Newsletter 30 April 2013

P1050076

Locally we have two sow thistles, spiny on the left, and common on the right. Photo by Green Deane

The Spiny Sow Thistle's leaves terminate with a circle.

The Spiny Sow Thistle’s leaves terminate with a semi-circle.

When our local sow thistles are young it makes little difference which one we pick: They taste the same and have similar texture. But as they age they take on different characteristics. The spiny sow thistle’s soft spines eventually become stiffer. That makes it a bit rough on the tongue and can irritate some tummies. In old age it is really too spiny to eat. Also take a look at how the spiny sow thistle’s leaf — left — attaches to the stem. Notice not only the numerous spines but how the leaf terminates in a circular pattern. The leaf itself does not have a stem.

The leaves of the Common Sow Thistle reach past the stem.

The leaves of the Common Sow Thistle reach past the stem.

To the right is the leaf of the common sow thistle. Not only is there an absence of true spines but the stemless leaf reaches past the main stem. That projection, one on each side, is called an auricle (an ear.) The common sow thistle is the kinder, gentler of the two and stays tender longer as it ages. Its leaves tend to be more distinctly lobes than the spiny sow thistle. Also the common sow thistle is a slightly bluer shade of green especially when it ages. The spiny sow thistle is also more shiny.

Dick Deuerling, 1990, co-author of "Florida's Incredible Edibles"

Dick Deuerling, 1990, co-author of “Florida’s Incredible Edibles”
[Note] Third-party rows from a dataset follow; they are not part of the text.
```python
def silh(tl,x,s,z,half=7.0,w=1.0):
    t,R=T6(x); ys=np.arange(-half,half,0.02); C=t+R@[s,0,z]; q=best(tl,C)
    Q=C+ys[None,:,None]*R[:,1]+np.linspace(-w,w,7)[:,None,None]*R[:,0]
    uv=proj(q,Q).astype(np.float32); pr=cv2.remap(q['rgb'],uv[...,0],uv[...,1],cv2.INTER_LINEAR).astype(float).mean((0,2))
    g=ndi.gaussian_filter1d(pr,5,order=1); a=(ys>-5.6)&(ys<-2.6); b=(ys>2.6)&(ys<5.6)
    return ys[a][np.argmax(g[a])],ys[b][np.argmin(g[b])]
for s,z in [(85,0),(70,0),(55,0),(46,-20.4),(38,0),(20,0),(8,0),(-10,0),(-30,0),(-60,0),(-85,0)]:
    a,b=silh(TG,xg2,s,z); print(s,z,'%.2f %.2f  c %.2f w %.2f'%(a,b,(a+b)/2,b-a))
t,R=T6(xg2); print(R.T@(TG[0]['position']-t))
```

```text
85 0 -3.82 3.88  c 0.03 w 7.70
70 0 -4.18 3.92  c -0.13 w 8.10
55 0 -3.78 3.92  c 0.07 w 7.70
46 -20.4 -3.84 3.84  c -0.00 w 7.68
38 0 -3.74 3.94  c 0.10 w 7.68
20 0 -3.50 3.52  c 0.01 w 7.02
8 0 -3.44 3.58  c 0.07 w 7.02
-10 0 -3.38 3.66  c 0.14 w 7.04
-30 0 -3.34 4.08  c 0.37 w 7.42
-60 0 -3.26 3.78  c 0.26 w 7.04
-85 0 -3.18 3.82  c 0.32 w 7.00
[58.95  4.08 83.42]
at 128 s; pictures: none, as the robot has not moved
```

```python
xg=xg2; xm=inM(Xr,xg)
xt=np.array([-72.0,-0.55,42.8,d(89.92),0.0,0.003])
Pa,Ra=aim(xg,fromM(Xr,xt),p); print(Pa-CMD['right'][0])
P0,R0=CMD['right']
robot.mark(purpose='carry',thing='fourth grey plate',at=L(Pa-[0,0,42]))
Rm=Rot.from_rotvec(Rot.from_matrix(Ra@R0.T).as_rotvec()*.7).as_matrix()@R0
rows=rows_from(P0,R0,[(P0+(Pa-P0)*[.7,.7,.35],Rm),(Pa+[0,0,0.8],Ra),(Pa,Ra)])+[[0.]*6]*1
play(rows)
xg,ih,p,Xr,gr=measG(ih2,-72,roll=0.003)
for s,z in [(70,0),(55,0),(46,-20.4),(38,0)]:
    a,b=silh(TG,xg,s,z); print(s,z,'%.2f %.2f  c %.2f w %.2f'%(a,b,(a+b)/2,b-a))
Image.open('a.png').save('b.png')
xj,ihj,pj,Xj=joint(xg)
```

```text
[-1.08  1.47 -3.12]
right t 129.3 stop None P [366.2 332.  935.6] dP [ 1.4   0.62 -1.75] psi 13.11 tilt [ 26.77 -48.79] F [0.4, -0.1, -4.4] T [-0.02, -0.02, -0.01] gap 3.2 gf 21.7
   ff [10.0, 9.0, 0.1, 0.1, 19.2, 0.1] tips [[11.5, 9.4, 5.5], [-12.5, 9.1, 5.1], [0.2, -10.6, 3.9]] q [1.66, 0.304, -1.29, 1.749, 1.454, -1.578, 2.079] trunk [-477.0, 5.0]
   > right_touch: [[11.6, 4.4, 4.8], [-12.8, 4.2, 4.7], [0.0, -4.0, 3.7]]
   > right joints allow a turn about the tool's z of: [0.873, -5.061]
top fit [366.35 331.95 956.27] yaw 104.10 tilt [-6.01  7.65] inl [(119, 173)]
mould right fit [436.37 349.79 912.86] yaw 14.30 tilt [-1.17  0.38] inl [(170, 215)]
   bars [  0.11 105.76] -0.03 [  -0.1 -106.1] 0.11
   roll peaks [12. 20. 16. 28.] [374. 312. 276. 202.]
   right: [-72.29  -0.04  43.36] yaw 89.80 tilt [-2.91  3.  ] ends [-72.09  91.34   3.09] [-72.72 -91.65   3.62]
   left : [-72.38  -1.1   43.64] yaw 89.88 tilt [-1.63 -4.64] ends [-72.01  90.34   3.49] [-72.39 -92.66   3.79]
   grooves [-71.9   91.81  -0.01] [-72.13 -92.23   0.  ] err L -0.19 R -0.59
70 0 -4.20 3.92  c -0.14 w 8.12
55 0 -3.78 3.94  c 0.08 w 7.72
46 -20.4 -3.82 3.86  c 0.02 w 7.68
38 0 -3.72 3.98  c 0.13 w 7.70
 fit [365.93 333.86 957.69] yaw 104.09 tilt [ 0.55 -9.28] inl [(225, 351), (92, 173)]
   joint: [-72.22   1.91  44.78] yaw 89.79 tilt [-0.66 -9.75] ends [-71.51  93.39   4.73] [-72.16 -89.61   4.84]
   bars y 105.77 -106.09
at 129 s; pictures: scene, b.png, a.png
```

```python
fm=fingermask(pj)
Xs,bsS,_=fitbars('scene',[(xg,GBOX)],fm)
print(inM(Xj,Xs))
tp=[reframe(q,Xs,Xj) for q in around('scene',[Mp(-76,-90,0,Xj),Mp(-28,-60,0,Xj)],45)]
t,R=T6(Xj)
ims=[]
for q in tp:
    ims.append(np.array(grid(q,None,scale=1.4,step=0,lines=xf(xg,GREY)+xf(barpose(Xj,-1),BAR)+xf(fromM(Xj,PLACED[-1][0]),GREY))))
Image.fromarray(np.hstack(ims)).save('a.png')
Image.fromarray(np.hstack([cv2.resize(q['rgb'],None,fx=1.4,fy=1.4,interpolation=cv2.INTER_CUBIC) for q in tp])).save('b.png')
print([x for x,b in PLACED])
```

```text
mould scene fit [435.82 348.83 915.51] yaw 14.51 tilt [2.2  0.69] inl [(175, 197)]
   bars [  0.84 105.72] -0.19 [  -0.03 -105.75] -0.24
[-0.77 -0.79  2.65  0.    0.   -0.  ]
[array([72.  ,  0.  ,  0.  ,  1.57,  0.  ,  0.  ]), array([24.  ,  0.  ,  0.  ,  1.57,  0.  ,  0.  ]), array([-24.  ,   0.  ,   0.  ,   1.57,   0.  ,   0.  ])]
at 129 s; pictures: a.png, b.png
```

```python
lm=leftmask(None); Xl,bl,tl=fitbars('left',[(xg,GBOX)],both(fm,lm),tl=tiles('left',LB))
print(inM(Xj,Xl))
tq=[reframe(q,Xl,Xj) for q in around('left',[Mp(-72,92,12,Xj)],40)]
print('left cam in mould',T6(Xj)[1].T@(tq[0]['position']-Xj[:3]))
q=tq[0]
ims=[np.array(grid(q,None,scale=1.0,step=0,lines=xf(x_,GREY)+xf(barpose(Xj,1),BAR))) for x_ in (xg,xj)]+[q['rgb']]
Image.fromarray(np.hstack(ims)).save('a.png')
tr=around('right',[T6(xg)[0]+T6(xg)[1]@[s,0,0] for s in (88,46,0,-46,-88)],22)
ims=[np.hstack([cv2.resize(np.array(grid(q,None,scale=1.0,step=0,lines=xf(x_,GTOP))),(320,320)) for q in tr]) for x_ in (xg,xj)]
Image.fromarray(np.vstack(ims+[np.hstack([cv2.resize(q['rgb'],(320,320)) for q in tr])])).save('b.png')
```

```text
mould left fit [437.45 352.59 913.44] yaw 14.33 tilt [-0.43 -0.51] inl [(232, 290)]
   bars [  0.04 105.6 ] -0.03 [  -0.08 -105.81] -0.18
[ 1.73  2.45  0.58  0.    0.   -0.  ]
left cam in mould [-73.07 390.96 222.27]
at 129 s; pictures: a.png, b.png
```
Long-time Florida forager Dick Deuerling was well-known for having a few sayings. One was what I have called over the years “the Dick Deuerling” method. When someone said some wild plant was edible and Dick didn’t think so he would say: “Let me watch you harvest it, prepare it, cook it, and eat it. And if you are still alive in a couple of weeks I might try it.” Another of his sayings was “I only eat the good stuff.” Dick was a retired postman who in another life would have been a plant taxonomist. “Good stuff” to him meant more than edible. It had to be tasty. A fruiting plant soon coming into season here is edible and tasty but I’m not sure Dick would have put it on his foraging list: The Creeping Fig.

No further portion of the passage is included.